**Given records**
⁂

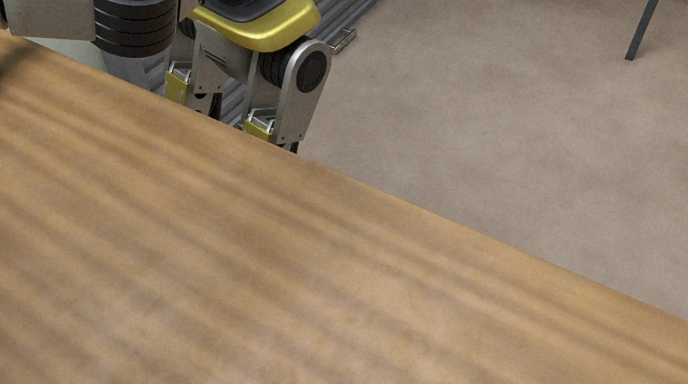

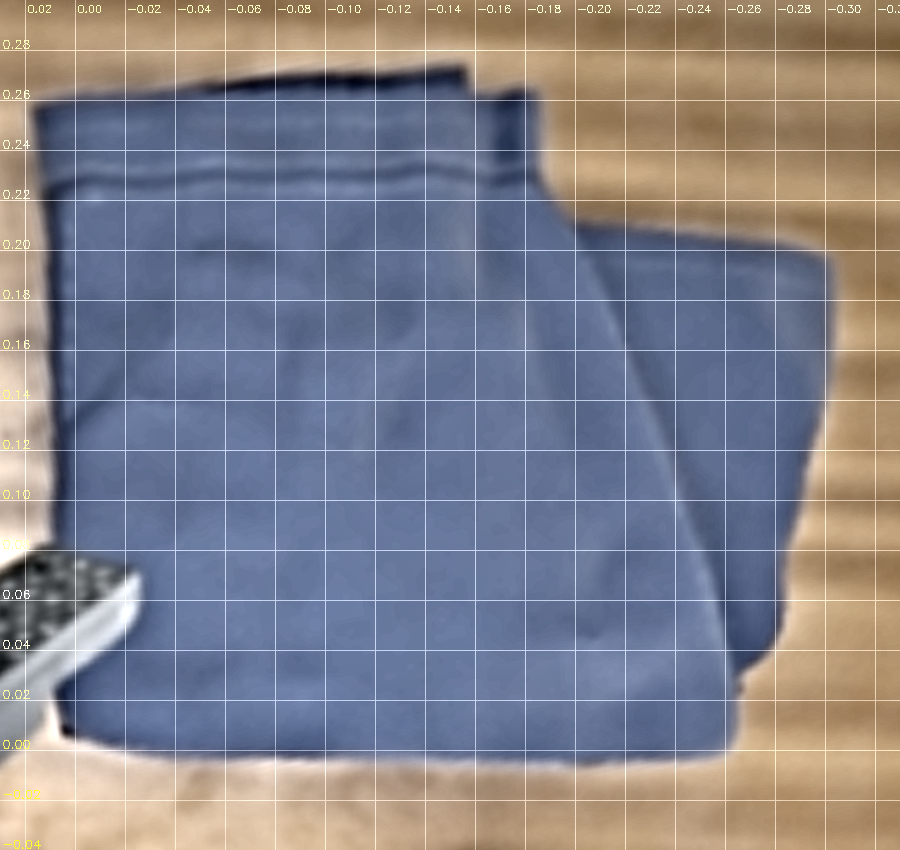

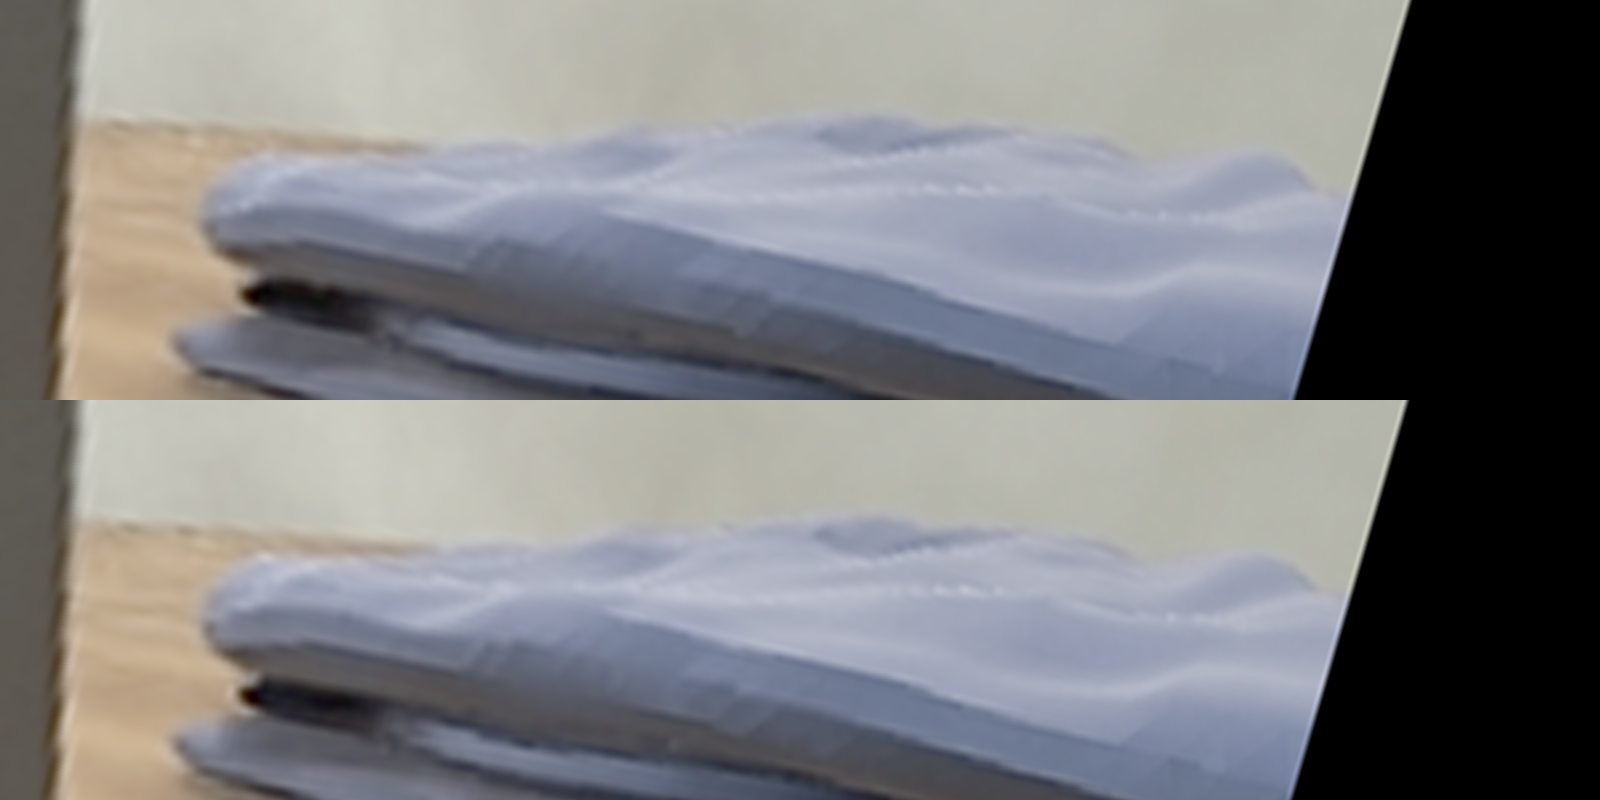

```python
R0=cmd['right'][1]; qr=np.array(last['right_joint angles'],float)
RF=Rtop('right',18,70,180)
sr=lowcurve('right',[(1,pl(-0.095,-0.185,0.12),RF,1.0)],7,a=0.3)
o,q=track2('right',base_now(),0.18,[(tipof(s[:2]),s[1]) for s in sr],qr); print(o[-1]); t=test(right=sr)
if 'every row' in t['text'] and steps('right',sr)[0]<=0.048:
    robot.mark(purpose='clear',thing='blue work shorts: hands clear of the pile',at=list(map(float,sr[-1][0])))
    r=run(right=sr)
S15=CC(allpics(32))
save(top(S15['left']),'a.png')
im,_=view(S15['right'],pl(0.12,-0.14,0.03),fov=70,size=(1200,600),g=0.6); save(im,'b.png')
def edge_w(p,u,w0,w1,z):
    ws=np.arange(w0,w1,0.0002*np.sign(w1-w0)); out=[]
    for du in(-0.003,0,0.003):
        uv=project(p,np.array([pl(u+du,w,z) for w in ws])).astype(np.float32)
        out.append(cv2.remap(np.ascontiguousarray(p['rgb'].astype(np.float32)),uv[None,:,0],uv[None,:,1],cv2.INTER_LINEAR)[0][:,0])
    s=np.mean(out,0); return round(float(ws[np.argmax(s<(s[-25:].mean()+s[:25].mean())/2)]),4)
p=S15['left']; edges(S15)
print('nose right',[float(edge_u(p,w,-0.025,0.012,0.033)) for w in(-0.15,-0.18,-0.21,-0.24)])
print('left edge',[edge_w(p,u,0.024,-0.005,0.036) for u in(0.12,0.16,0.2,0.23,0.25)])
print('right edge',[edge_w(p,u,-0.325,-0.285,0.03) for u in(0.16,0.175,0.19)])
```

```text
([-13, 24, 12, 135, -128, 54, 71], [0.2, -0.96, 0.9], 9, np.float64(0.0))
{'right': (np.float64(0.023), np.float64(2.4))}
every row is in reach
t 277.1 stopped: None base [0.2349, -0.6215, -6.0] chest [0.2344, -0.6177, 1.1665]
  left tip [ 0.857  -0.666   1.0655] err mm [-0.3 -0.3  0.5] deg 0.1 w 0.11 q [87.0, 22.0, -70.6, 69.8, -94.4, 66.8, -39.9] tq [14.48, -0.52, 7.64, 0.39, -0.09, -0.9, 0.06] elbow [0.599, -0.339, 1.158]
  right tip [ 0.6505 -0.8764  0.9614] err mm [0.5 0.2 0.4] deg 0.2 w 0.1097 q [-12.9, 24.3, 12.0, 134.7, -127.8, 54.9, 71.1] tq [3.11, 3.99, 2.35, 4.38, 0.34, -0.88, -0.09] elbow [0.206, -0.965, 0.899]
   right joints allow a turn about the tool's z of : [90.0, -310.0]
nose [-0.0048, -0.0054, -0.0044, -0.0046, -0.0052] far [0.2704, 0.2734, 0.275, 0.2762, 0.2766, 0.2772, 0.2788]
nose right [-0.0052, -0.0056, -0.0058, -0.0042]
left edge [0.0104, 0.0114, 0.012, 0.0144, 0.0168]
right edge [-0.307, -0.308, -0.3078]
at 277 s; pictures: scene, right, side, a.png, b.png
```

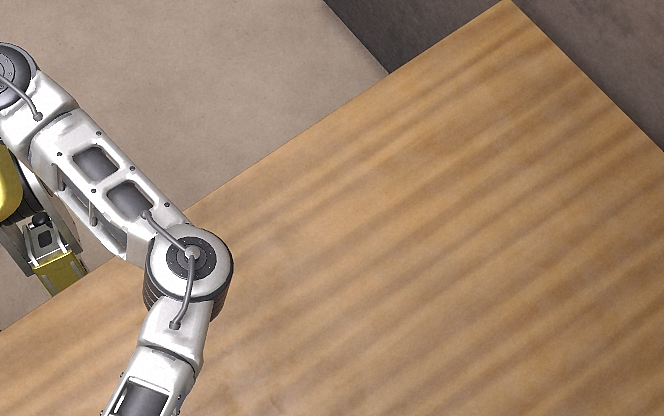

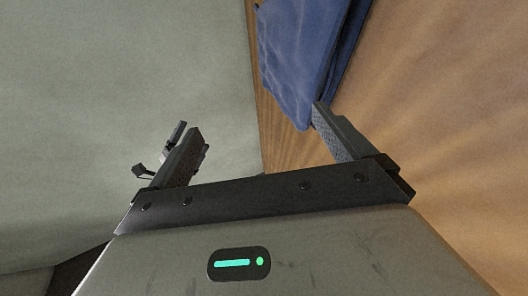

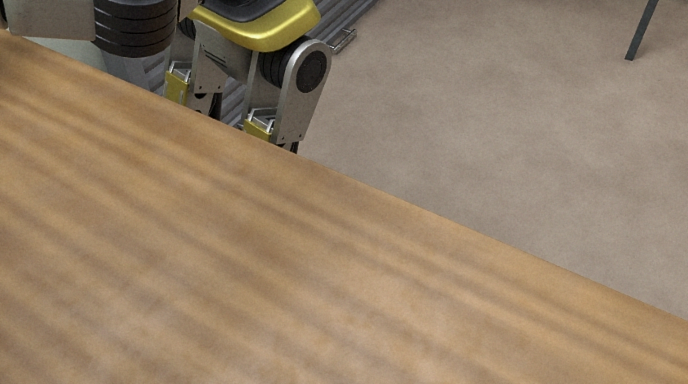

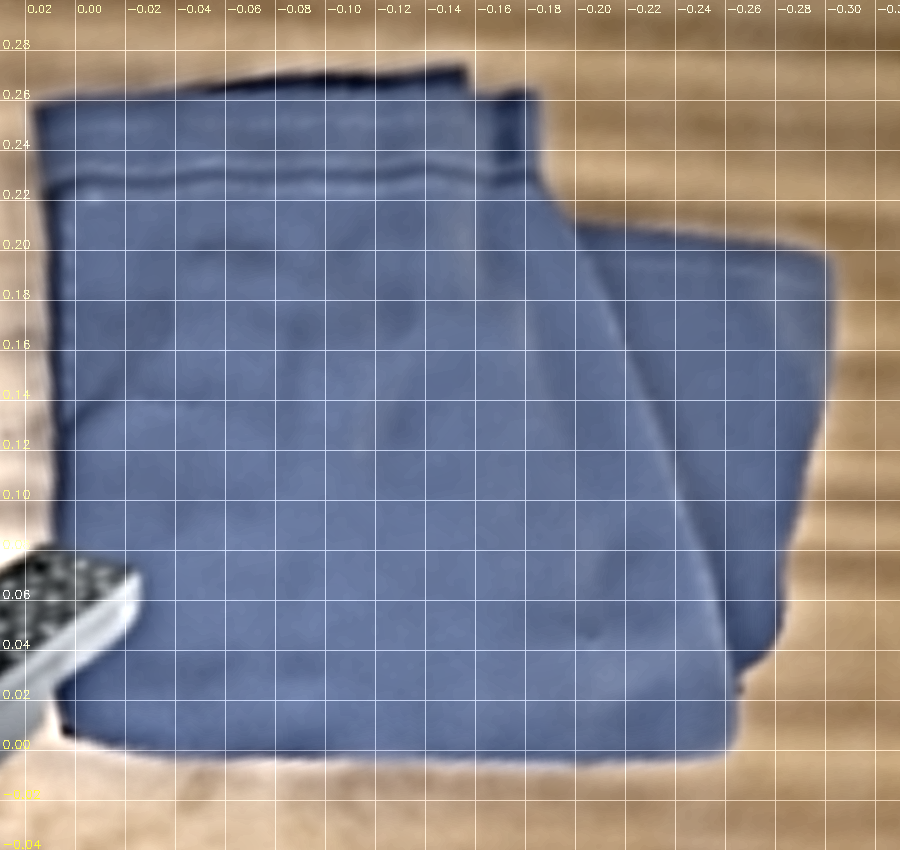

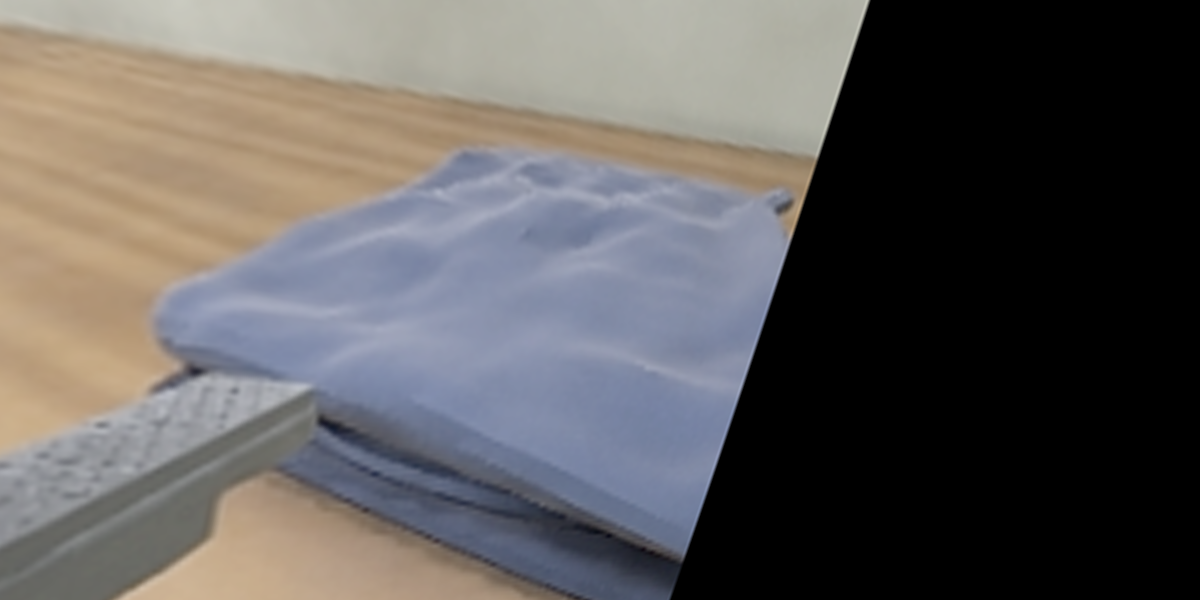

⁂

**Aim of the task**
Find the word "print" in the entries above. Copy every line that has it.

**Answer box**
o,q=track2('right',base_now(),0.18,[(tipof(s[:2]),s[1]) for s in sr],qr); print(o[-1]); t=test(right=sr)
print('nose right',[float(edge_u(p,w,-0.025,0.012,0.033)) for w in(-0.15,-0.18,-0.21,-0.24)])
print('left edge',[edge_w(p,u,0.024,-0.005,0.036) for u in(0.12,0.16,0.2,0.23,0.25)])
print('right edge',[edge_w(p,u,-0.325,-0.285,0.03) for u in(0.16,0.175,0.19)])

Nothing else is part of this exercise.